Ranking the Best and Worst Encrypted Messaging Apps.

· 7 min read
Ranking the Best and Worst Encrypted Messaging Apps.
Photo by Alexander Shatov / Unsplash

Protecting your privacy when communicating digitally is more important than ever. With privacy and security becoming increasingly important, many people are switching to encrypted messaging apps for sensitive communications. However, with so many options on the market, it can be difficult to know which apps are truly private and secure. We’ll analyze and compare the key characteristics of 7 popular encrypted messaging apps.

Important Characteristics of Encrypted Messaging Apps

There are several factors that affect the privacy and anonymity of apps.

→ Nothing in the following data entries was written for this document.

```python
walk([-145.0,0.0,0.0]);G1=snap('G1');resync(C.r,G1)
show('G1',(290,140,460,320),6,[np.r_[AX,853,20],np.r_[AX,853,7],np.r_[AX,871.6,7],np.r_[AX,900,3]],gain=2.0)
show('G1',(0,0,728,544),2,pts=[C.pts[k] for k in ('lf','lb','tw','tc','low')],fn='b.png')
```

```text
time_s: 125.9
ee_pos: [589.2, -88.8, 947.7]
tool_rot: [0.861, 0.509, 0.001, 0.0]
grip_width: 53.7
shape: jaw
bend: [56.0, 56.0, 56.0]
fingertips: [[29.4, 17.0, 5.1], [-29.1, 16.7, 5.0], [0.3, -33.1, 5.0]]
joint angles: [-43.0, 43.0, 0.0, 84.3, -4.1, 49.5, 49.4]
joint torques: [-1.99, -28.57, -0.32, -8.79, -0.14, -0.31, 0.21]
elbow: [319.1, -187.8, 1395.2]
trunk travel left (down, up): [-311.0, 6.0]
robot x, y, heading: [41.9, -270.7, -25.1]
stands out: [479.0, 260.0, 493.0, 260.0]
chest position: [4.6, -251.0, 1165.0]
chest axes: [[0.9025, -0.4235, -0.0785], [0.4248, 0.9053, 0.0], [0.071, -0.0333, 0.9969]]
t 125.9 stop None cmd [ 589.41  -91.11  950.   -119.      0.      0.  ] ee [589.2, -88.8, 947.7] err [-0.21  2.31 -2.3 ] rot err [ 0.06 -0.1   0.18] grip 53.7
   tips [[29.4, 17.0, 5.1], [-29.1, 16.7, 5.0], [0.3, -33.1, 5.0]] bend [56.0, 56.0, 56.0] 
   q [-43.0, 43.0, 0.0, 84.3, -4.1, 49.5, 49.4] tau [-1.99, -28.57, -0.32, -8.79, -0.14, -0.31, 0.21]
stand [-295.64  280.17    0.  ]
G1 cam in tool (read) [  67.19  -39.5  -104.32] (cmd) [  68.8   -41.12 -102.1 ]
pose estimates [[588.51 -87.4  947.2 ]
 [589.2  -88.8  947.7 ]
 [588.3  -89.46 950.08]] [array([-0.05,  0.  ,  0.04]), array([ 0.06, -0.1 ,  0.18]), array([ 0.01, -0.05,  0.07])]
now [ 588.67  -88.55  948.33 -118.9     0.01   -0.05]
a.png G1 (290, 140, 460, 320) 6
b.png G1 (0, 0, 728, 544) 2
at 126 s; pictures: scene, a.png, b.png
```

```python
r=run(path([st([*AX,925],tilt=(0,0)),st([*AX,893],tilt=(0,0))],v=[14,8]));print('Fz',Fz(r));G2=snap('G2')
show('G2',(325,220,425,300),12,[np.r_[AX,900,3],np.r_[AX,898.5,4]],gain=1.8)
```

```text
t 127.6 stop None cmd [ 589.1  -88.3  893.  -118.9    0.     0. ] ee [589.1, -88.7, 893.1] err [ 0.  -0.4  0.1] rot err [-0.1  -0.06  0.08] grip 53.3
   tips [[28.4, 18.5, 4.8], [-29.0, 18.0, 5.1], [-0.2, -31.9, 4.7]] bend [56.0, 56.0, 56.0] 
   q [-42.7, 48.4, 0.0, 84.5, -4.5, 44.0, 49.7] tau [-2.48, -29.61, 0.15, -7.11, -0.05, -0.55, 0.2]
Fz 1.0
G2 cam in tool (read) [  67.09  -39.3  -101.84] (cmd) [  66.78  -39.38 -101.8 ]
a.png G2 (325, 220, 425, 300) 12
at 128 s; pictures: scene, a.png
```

  • Encryption: Whether conversations are end-to-end encrypted, including one-on-one chats as well as group conversations. End-to-end encryption for all communication types is ideal. Some apps only apply it to one-on-one chats, leaving group conversations unprotected.
  • Identity Verification: Whether the app requires a real-world identifier like a phone number. Apps that don’t require identifiers are better for anonymous conversations. Requiring real-world identifiers like phone numbers links metadata that can reveal who users are communicating with, when, and from where. This poses risks, especially for whistleblowers. However, identities may not be a concern between contacts who already know each other, like family members.
  • Metadata Protection: Whether the app hides metadata like traffic patterns and conceals who users are communicating with. Features like onion routing help achieve this.
  • Decentralization: Whether servers are maintained by the app creator or decentralized without a single point of control. Decentralized infrastructure is more resistant to censorship. Obfuscating traffic by routing it through an encrypted network like Tor anonymizes usage and makes metadata like traffic patterns untraceable. Centralized server infrastructure introduces single points of failure or observation by authorities. Decentralized or self-hosted options mitigate these risks.
  • Offline Capabilities: Whether the app can be used without an internet connection, like through Bluetooth. This enables covert communication. Being able to communicate offline without an internet connection provides additional security, though with limited functionality. Storing messages only on devices, not app servers, prevents bulk message decryption if server data is seized.
  • Data Storage: Where messages are stored – on the device, centralized servers, or both. Centralized storage enables mass surveillance.
  • Ease of Use: Factors like available platforms, features for multimedia chatting, and friction to initiate conversations. Balance of privacy/security with usability.

With these factors in mind, let’s examine how the top 7 encrypted messaging apps

7. WhatsApp

As a Facebook subsidiary, it collects extensive metadata like identities, contacts, locations, and behavior. This data is shared with Facebook for advertising and potential government access.

End-to-end encryption only applies to one-on-one chats, leaving group conversations exposed. The app’s ubiquitous usage and linkage to verified Facebook profiles make it easy to link identities to conversation topics, diminishing any sense of anonymity.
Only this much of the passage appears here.